In $\triangle BCE$ , following from the law of sines, $\frac{CE}{\sin \angle FBC} = \frac{BC}{\sin \angle BEC} .$

We have $\angle BCE = 180^\circ - \angle FBC - \angle BCE = 46^\circ - \angle FBC$ .

Hence, $\frac{1}{\sin \angle FBC} = \frac{2}{\sin \left( 46^\circ - \angle FBC \right)} .$

By solving this equation, we get $\tan \angle FBC = \frac{\sin 46^\circ}{2 + \cos 46^\circ}$ .

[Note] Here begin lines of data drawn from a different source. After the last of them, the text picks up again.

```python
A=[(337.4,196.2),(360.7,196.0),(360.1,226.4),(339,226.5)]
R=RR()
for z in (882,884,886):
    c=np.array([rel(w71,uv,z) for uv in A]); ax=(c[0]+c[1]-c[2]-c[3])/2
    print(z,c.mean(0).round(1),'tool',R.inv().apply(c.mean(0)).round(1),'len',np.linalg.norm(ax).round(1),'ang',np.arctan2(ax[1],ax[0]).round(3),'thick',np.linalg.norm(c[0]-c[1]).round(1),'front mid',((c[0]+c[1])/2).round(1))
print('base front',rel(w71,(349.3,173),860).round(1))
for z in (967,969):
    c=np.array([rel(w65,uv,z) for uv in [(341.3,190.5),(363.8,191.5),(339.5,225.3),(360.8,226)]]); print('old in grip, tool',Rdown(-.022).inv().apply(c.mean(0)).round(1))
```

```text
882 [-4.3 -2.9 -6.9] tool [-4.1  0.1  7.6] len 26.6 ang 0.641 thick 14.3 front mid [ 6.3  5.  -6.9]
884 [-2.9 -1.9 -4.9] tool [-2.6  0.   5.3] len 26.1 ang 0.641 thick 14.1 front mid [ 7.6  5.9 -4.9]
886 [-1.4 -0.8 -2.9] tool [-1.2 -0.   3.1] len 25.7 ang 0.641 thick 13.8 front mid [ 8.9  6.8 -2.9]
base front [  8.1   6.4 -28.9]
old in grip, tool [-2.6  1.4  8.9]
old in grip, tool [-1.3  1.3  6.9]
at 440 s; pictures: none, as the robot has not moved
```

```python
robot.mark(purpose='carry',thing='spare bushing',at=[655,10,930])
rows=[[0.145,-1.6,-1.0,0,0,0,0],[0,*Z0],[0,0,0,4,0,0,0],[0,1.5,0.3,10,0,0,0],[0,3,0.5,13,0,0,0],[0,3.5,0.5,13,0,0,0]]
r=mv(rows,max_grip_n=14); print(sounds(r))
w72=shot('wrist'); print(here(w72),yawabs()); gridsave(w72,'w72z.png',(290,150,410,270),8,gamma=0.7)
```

Because $AF \perp BF$ , $\begin{align*} BF & = AB \cos \angle ABF \\ & = 2 \cos \left( 46^\circ - \angle FBC \right) . \end{align*}$

In $\triangle BFC$ , following from the law of sines, $\frac{BF}{\sin \angle BCF} = \frac{BC}{\sin \angle BFC} .$

Because $\angle BCF = 180^\circ - \angle BFC - \angle FBC$ , the equation above can be converted as $\frac{BF}{\sin \left( \angle BFC + \angle FBC \right)} = \frac{BC}{\sin \angle BFC} .$

Therefore, $\begin{align*} \tan \angle BFC & = \frac{\sin \angle FBC}{\cos \left( 46^\circ - \angle FBC \right) - \cos \angle FBC} \\ & = \frac{1}{\sin 46^\circ - \left( 1 - \cos 46^\circ \right) \cot \angle FBC} \\ & = \frac{\sin 46^\circ}{\cos 46^\circ - 1} \\ & = - \frac{\sin 134^\circ}{1 + \cos 134^\circ} \\ & = - \tan \frac{134^\circ}{2} \\ & = - \tan 67^\circ \\ & = \tan \left( 180^\circ - 67^\circ \right) \\ & = \tan 113^\circ . \end{align*}$

Therefore, $\angle BFC = \boxed{\textbf{(D)} \ 113}$ .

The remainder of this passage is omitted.